There is a simple explanation for the Saudi exclusion: higher-ups at State put their collective foot down. According to an administration official familiar with the internal squabbling surrounding the Saudi-CPC question, "It was Armitage's decision. He made the call." That would be Richard Armitage, Foggy Bottom's No. 2 official, Secretary Colin Powell's right-hand man, and a trusted friend of the Saudis. In the Powell State Department, Mr. Armitage is the filter through which all major policy changes must go. And Mr. Armitage made it quite clear, according to another official, that Saudi Arabia was not to be given the CPC designation. A different administration official, however, says that although politics played a part, Mr. Armitage's role in the process was a bit more nuanced, meaning those writing the report were made to "know" early on how things operate and what wouldn't be tolerated. "Let's put it this way: the decision [on Saudi Arabia] was made a long time before it was actually 'made,' " explains the official. Either way, the House of Saud received another free pass.
Prince Bandar is often considered the most politically savvy of all the foreign ambassadors living in Washington. That may or may not be true--but he certainly is the best-protected. According to a Diplomatic Security official, Prince Bandar has a security detail that includes full-time participation of six highly trained and skilled DS officers. (DS officers are federal government employees charged with securing American diplomatic missions.) The DS officers and a contingent of private security officers guard him at his northern Virginia residence and travel with him to places like Florida or his ski resort in Aspen, Colo.
A State Department official, speaking on condition of anonymity, claimed that State was reimbursed by the Saudi government for the use of the DS officers, though he refused to provide any specifics or evidence to that effect. Even if the salaries are reimbursed, though, six skilled DS agents are diverted from meaningful work, such as investigating visa fraud, in order to protect one person.

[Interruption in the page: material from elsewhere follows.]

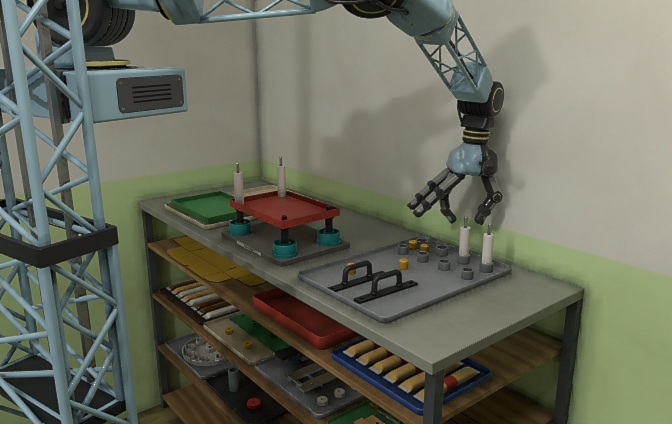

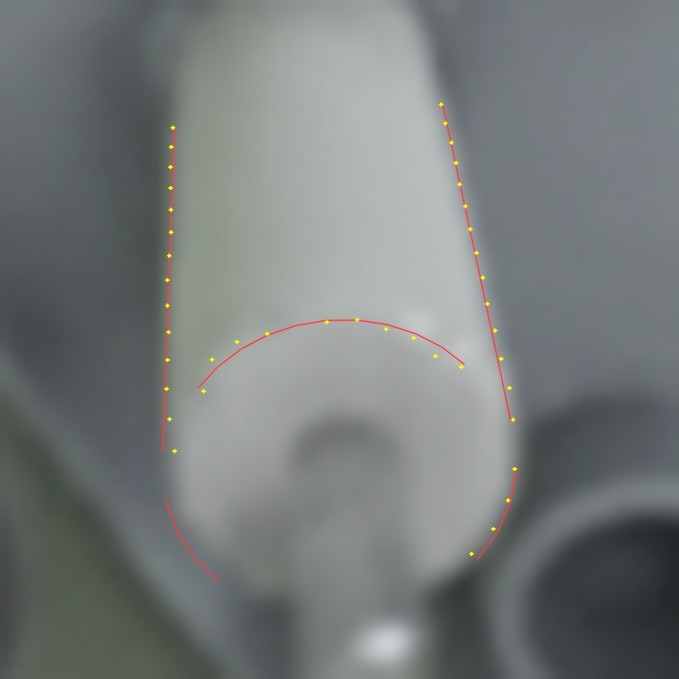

To show his appreciation for their presence, Prince Bandar provides the DS agents with catered meals every day, and with fresh-brewed coffee and gourmet pastries to start out the mornings. The agents enjoy these delicacies from the comfort of an extra house on the premises reserved for the security staff. When the DS agents join Prince Bandar in Aspen--where they have their own ski chalet--he typically buys them full ski outfits and other gifts.
But each agent who works for Bandar is cycled off-rotation very quickly: on average about 30 days after arriving. There doesn't seem to be any real reason for this, other than that Bandar might hope that the more agents he serves catered meals and buys fancy gifts for, the more friends he is likely to have. But with the number of "friends" he--and the rest of the Saudi royal family--already have at Foggy Bottom, one wonders why he would need more.